André FORTIN : Pitié pour Constance

Collection Polar Jigal, éditions Jigal.

André FORTIN : Pitié pour Constance. Collection Polar Jigal, éditions Jigal.

 

Avec constance, et quitte à défriser quelques grincheux qui n’acceptent pas que nos hommes (et femmes) politiques au pouvoir soient montrés sous leur vrai jour, André Fortin nous invite une fois de plus à le suivre dans son introspection dans les arcanes d’affaires d’état inavouables. Bien sûr, tout ce qui suit n’est que fiction, et friction, mais il n’est pas interdit de penser que sous l’intrigue se cachent des faits qui pourraient éventuellement se dérouler.

Un proverbe dit Tel père tel fils, mais un autre, en totale contradiction, affirme A père avare, fils prodigue. Et entre Albert Sicardi, député de droite soutenant la politique présidentielle sans se poser de questions, et sa fille Constance, qui a établi ses relations du côté de l’ultragauche, c’est la seconde maxime qui s’applique. Elle est devenue l’égérie d’un groupuscule installé dans les Cévennes, et participe activement en soutenant les grèves, les ouvriers, les occupations d’usines, tout ce qui dérange la société bien pensante et surtout le pouvoir en place. Lors d’un meeting à Marseille, ville dont elle est native et dont son père est député, elle focalise sur elle l’attention des participants, supplantant la gauche traditionnelle. Des agents de la DCRI sont là en tant qu’observateurs, et ceux-ci remarquent dans la foule un de leurs collègues, ancien des RG avant d’avoir été recruté par la DST lorsque ces deux entités étaient séparées, un homme qui n’a pas bonne presse. Or la jeune femme est enlevée en pleine ville par des individus qui se déplacent en 4X4. Le procureur de la république est fortement embarrassé, car le contexte politique lui enjoint de marcher sur des œufs. Sicardi préfère rencontrer le juge Galltier, considéré comme l’un des représentants de cette mouvance qui fit jaser et que l’on appelle les juges rouges.

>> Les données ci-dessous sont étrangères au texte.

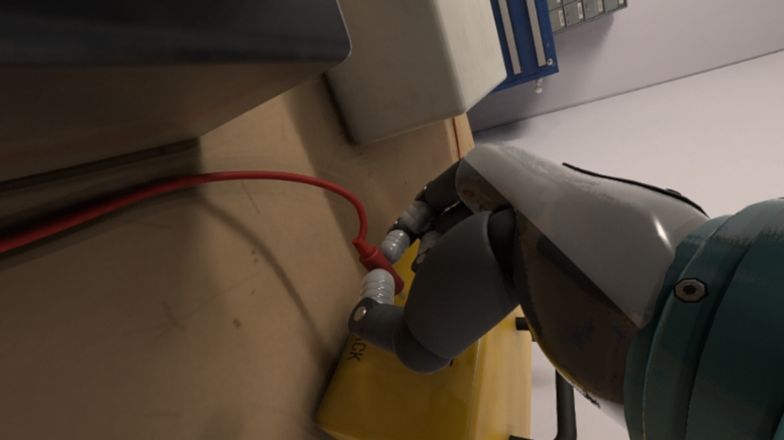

Le conseiller préféré du président, Vernier, est chargé d’organiser une cellule dite Cellule Grise afin de complaire à l’oncle Sam et mettre fin aux visées terroristes réelles ou supposées. Et après la mise en place de cette organisation secrète, Vernier est obligé de se salir les mains seul, le président passant à autre chose, comme s’il n’était plus concerné. Vernier appartient également à une autre mouvance occulte, la Nouvelle Ligue, dont le Grand-Maître professe des idées de droite, pour ne pas dire de droite extrême. C’est sur les ordres de ce Grand-Maître que Constance a été kidnappée, puis séquestrée à Barcelone par des hommes de la Cellule Grise.

Les affres de Sicardi, les louvoiements du procureur, l’entêtement de Galtier, les hommes de l’ombre, la force de caractère de Constance, font de ce roman un thriller, le mot est à la mode, disons une politique fiction, diablement efficace. Les petits coups assénés par ci par là font du bien. On n’est pas dans ce que certains appellent le politiquement correct, mais dans un roman écrit par un auteur qui juge (il l’est dans la vie professionnelle !) sans complaisance le pouvoir politique. Ainsi peut-on lire « C’était l’époque où le nouveau chef de son parti (celui du député), brûlant les étapes d’une évolution mortifère déjà bien entamée, avait érigé en système électoral l’hypocrisie, le faux-semblant, le pur mensonge même ». Difficile d’être plus explicite. Un peu plus loin, Sicardi déclare : « Ces ultragauchistes, on leur met sur le dos tout ce qui, en France, peut ressembler à un acte terroriste ou de sabotage. C’est bien commode… ». On ne peut s’empêcher de penser à ces arrestation opportunes de Tarnac, affaire qui aujourd’hui est oubliée des médias mais toujours pas résolue. Quant à Sicardi, l’enlèvement de sa fille lui fait réviser son jugement et ses opinions politiques. Autre chose : la littérature nordique n’est pas la préférée de Galtier : « j’étais depuis peu dans les plumes avec un bon polar nordique dans les mains, mais la description du temps pourri qui caractérise ces pays septentrionaux, l’horreur du crime, les ennuis personnels de l’enquêteur avec son unique enfant, toxicomane, sa mauvaise santé à lui, le manque de soutien de sa hiérarchie et sa solitude abyssale avaient commencé à m’affecter le moral, moi qui, étant un peu de la partie, ai tendance à m’identifier au héros peut-être plus facilement qu’un autre ». Alors un bon polar méridional, ça ne peut que donner le moral.